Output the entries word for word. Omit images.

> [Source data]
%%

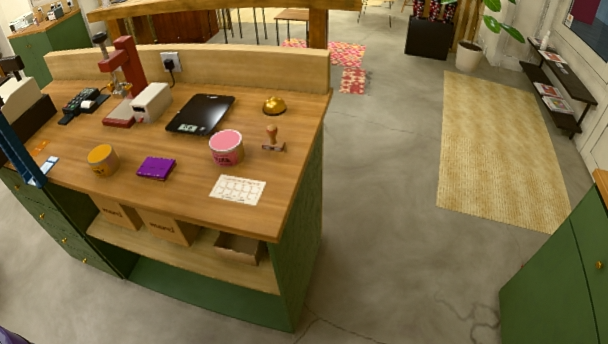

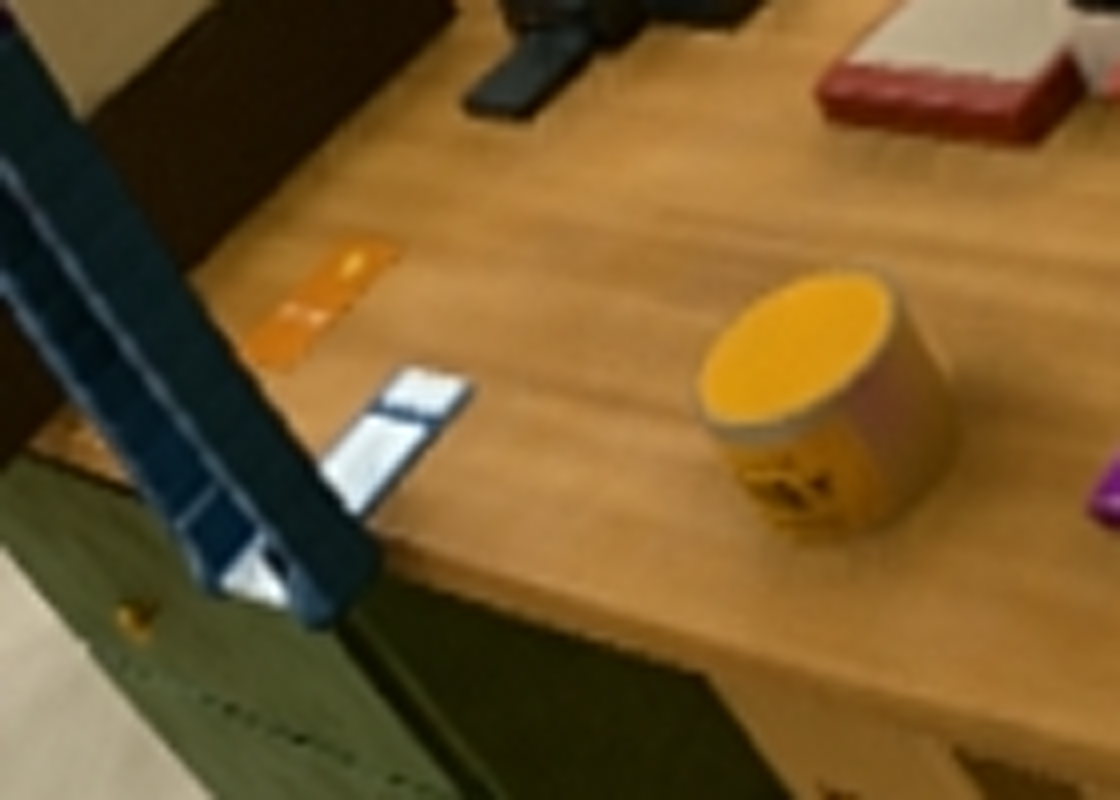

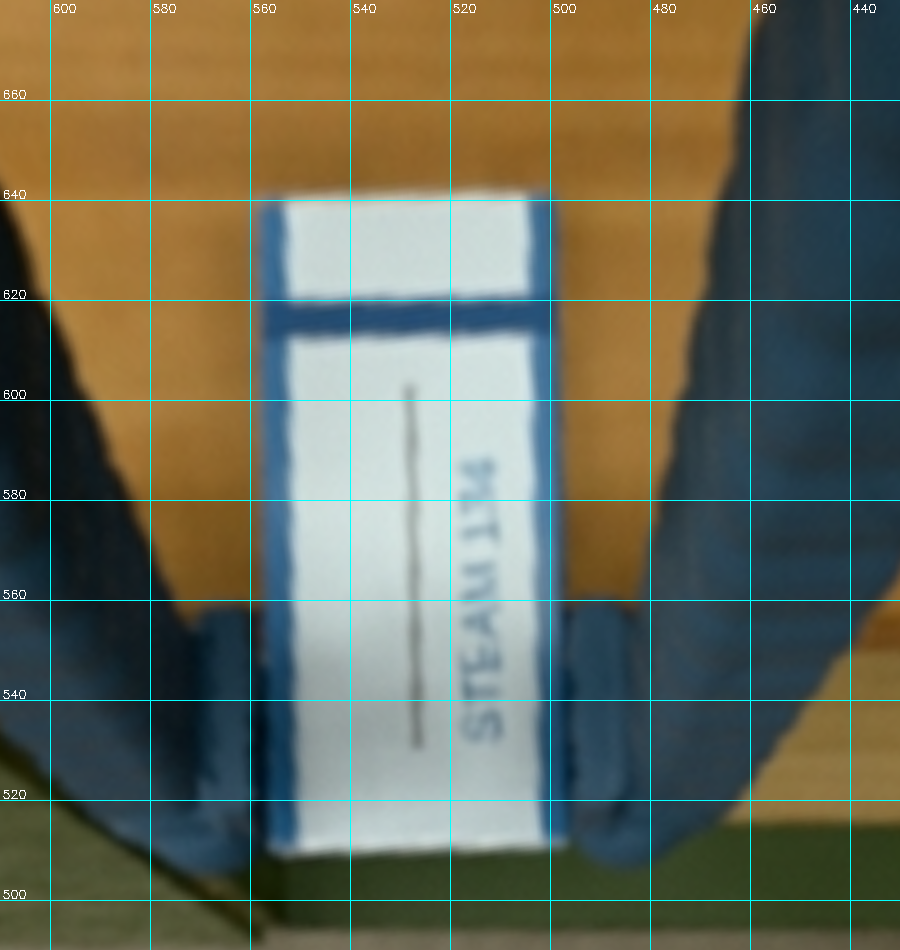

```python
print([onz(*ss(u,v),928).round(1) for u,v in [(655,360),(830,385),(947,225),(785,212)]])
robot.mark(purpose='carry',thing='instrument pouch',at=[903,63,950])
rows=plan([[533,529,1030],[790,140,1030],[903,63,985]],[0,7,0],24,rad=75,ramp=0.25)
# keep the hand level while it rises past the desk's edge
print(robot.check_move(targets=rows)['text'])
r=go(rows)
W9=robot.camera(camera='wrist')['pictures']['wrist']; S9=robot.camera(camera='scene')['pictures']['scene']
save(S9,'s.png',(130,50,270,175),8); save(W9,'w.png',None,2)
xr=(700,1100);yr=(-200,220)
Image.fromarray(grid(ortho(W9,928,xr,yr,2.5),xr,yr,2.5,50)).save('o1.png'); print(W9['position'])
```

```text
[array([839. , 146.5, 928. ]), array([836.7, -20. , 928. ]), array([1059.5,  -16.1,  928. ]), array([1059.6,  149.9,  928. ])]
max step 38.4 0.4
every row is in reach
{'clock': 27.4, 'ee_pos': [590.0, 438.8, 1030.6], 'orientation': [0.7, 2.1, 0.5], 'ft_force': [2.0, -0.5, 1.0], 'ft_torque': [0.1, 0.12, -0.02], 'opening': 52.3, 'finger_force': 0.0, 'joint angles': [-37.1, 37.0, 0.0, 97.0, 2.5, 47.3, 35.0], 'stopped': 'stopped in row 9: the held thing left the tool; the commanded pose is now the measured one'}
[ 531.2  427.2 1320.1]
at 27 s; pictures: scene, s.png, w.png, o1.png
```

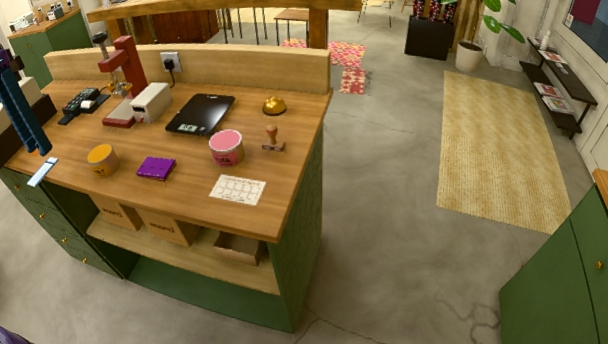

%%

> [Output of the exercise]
```python
print([onz(*ss(u,v),928).round(1) for u,v in [(655,360),(830,385),(947,225),(785,212)]])
robot.mark(purpose='carry',thing='instrument pouch',at=[903,63,950])
rows=plan([[533,529,1030],[790,140,1030],[903,63,985]],[0,7,0],24,rad=75,ramp=0.25)
# keep the hand level while it rises past the desk's edge
print(robot.check_move(targets=rows)['text'])
r=go(rows)
W9=robot.camera(camera='wrist')['pictures']['wrist']; S9=robot.camera(camera='scene')['pictures']['scene']
save(S9,'s.png',(130,50,270,175),8); save(W9,'w.png',None,2)
xr=(700,1100);yr=(-200,220)
Image.fromarray(grid(ortho(W9,928,xr,yr,2.5),xr,yr,2.5,50)).save('o1.png'); print(W9['position'])
```

```text
[array([839. , 146.5, 928. ]), array([836.7, -20. , 928. ]), array([1059.5,  -16.1,  928. ]), array([1059.6,  149.9,  928. ])]
max step 38.4 0.4
every row is in reach
{'clock': 27.4, 'ee_pos': [590.0, 438.8, 1030.6], 'orientation': [0.7, 2.1, 0.5], 'ft_force': [2.0, -0.5, 1.0], 'ft_torque': [0.1, 0.12, -0.02], 'opening': 52.3, 'finger_force': 0.0, 'joint angles': [-37.1, 37.0, 0.0, 97.0, 2.5, 47.3, 35.0], 'stopped': 'stopped in row 9: the held thing left the tool; the commanded pose is now the measured one'}
[ 531.2  427.2 1320.1]
at 27 s; pictures: scene, s.png, w.png, o1.png
```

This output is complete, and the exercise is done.